The Trial Chapter 7 Summary

Lawyer / Manufacturer / Painter

  • It's winter now, which seems like a long time given that the story started in the spring. K. is now obsessed with his trial. Dissatisfied with his lawyer, he wonders whether it would be better to write up his own defense. It would include an overview of his life and a thorough defense of every single important occasion in his life.
  • K.'s problem with his lawyer is that Huld doesn't seem to be getting anywhere. Huld keeps telling K. that his first petition is almost finished, but it sounds like it's almost pointless to submit because the first petition gets lost in the court bureaucracy. But, according to Huld, lawyers are still useful because of their personal relationships with judges. But these judges are only lower officials – the judges in the higher courts remain inaccessible to everybody, and nobody seems to know what they do or who they are. But even still, Huld thinks the best thing to do is to go along with the way things are.
  • In short, progress is being made – but not made.
  • The only bright side of K.'s visits to his lawyer is Leni. K. and Leni seem to enjoy some aggressive hand-holding while the lawyer sips his tea, apparently oblivious to their affair.
  • K. decides that he has to dismiss his lawyer and take charge of his trial personally, even if it means quitting his job and devoting his entire life to his own defense. But he can't seem to get enough energy to actually write out his petition.
  • Just then, K. is interrupted when an important client, a manufacturer, stops by. As the manufacturer explains his proposal, K.'s attention fades, and he's a little embarrassed when he can't really respond intelligently to the manufacturer because he hasn't been paying attention.
  • The vice president of the bank interrupts their meeting. K. suspects the vice president of attempting to undermine K.'s position at the bank. And indeed, the vice president promptly swoops the manufacturer aside and guides the manufacturer away from K.'s office.
  • Eventually, the manufacturer returns, pleased with the vice president's response. To K.'s surprise, the manufacturer knows about his trial and offers him an introduction to a friend, Titorelli, a painter whose work consists mainly in small landscapes and portraits, specifically of judges.
  • While at first reluctant, K. decides he'll go see Titorelli. To do so, he has to ignore three clients who are sitting in his waiting room, but, surprise, the vice president swoops in again and tells the clients that he'll take care of them in K.'s absence. To top it all off, the vice president starts snooping around K.'s office.
  • K. arrives in Titorelli's neighborhood, which is even more impoverished than the neighborhood of the courts. On the way up the stairs, a crowd of girls passes K., and, as he follows them, he asks them if Titorelli lives there.
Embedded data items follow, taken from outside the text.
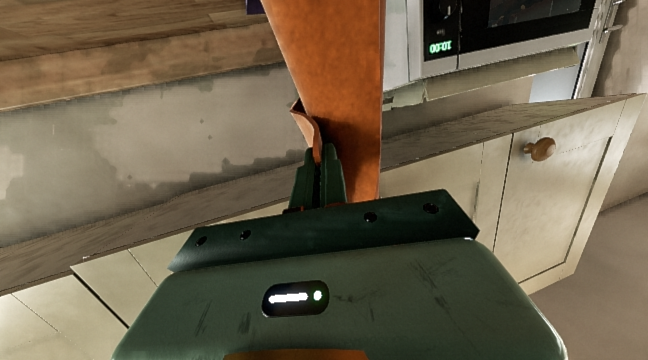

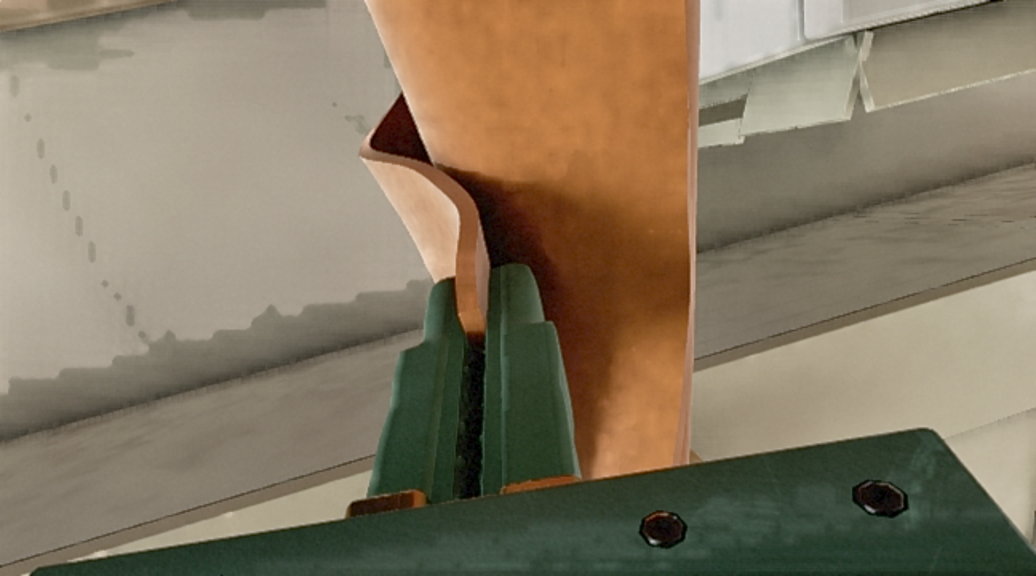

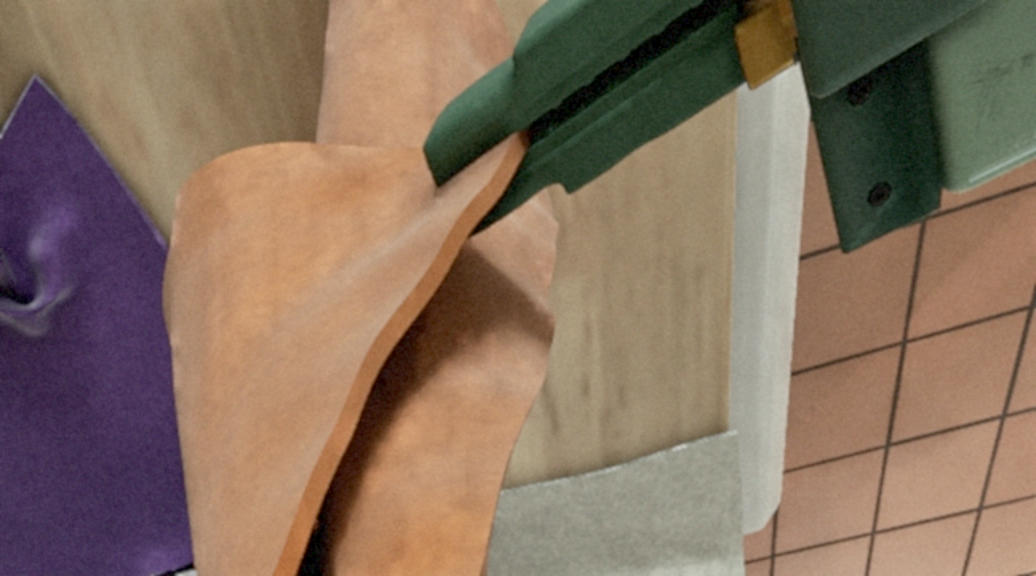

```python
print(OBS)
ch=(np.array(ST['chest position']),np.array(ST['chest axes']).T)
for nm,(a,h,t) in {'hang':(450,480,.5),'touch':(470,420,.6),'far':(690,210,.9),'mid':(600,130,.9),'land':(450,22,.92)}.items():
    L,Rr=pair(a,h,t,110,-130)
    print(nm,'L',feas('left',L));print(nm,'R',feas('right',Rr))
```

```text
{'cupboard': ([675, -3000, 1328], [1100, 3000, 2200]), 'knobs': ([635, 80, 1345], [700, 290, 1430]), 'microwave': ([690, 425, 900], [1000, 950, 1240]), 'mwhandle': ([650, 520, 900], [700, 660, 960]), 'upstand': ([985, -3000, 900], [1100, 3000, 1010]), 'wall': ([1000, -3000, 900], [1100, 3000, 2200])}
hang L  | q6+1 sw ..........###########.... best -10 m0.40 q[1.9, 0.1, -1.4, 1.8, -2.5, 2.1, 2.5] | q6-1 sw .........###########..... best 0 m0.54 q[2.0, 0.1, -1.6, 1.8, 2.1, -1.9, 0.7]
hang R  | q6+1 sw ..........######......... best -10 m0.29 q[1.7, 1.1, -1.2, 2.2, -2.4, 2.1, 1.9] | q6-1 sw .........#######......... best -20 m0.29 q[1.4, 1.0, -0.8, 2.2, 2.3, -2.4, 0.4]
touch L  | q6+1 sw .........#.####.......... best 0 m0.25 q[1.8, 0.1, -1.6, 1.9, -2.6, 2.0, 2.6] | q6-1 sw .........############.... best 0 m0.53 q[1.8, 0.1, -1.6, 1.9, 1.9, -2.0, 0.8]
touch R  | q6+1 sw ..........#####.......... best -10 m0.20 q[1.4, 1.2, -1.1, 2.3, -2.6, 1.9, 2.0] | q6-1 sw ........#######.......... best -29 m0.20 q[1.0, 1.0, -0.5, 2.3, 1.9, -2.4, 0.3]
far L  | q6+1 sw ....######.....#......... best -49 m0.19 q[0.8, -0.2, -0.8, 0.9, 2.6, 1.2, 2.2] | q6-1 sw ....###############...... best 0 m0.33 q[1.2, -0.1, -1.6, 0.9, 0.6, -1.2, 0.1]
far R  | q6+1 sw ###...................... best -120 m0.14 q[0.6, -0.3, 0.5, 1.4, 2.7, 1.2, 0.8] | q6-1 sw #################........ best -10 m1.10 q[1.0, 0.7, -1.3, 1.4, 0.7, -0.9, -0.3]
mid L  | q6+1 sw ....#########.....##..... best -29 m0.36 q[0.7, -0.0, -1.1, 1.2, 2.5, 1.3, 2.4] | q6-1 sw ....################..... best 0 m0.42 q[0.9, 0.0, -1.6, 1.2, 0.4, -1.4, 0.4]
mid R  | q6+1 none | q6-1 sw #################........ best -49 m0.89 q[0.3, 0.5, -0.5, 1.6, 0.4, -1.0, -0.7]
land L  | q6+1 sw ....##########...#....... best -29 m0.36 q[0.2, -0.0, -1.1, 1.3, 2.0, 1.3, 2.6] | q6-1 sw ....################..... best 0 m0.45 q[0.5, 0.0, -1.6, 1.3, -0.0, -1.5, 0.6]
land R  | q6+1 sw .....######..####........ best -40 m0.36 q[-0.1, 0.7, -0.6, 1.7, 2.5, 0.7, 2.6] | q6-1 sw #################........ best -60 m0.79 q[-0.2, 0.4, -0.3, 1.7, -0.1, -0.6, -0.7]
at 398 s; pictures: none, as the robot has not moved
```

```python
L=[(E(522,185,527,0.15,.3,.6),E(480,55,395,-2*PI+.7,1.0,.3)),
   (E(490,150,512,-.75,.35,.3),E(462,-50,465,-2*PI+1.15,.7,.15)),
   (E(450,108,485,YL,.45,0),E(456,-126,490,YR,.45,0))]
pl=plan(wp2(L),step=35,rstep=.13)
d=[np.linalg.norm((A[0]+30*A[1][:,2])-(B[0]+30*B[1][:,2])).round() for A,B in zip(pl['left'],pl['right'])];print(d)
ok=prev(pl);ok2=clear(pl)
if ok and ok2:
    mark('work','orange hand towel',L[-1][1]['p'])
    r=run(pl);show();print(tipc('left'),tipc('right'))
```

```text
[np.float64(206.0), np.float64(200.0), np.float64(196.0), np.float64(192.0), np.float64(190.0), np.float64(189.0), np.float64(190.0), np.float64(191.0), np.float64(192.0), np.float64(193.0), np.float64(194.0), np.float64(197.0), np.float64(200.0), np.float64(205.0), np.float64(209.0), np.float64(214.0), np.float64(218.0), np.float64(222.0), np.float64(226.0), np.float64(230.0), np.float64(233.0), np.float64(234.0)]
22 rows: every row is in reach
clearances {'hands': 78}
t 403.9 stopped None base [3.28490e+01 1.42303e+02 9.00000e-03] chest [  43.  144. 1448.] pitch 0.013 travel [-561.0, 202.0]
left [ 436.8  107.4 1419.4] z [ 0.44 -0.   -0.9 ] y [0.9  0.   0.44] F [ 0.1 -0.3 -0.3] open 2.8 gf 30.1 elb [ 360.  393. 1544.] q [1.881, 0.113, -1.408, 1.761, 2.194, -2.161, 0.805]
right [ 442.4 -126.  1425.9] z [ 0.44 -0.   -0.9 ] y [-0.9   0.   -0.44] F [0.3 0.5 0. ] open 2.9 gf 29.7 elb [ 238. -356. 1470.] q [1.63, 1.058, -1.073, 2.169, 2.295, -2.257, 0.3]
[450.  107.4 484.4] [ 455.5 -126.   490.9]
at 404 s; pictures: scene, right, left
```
The apparent leader of the pack, who seems around thirteen and has a hunchback, leers at him suggestively instead.
  • Disturbed, K. continues to go up the stairs with the girls until they arrive at Titorelli's attic studio. Titorelli invites K. in and shoos the girls away, but the girls stay by his door, clamoring to be allowed in.
  • K. shows Titorelli the manufacturer's letter of introduction, but Titorelli doesn't seem to understand that K. wants to talk to him about his trial. So K. asks Titorelli about his paintings. Titorelli shows him the painting he's working on, a portrait of a judge in the exact same manner and style as the portrait that K. saw in Huld's study.
  • K. decides this is an in to ask Titorelli about his trial. Titorelli admits that he knew that's why K. was here all along. Titorelli invites K. to make himself at home, and suddenly K. feels the air to be oppressively heavy. After Titorelli encourages K. to make himself comfortable on the bed, he asks K. whether he's innocent. K. replies that he is. Titorelli seems to think that's a good thing, but doesn't really explain why or how this will help K. in his trial.
  • Titorelli gives K. a little background on himself: he comes from a long line of court painters. The rules of portraying the court are so arcane that only certain painting families can do the paintings correctly.
  • Titorelli then asks K. whether K. is interested in an actual acquittal, apparent acquittal, or a protraction. Before K. can get his hopes up, Titorelli explains that an actual acquittal is virtually unheard of, the stuff of ancient legends that he himself has illustrated on occasion.
  • An apparent acquittal, according to Titorelli, is like a temporary stop of the trial, but K. could be arrested again at any time and the trial could begin again. That doesn't sound fun to K.
  • A protraction, Titorelli explains, is basically a delay tactic, where you keep the trial in motion through various legal maneuvers, deferring the final judgment as endlessly as possible. On the plus side, you don't have to worry about sudden arrests. On the negative side, you spend your entire life working on your own case.
  • That doesn't sound like any fun to K. either, so he takes his leave. But, before he goes, Titorelli manages to sell him a bunch of paintings of heaths.
  • Since the annoying brats are still at Titorelli's front door, he invites K. to climb over his bed and go through the back door. When the door opens, to K.'s surprise, he sees the long hallway of the law court offices.
  • K. manages to get out of the building, and takes a cab to the bank, where he locks the paintings away in a drawer.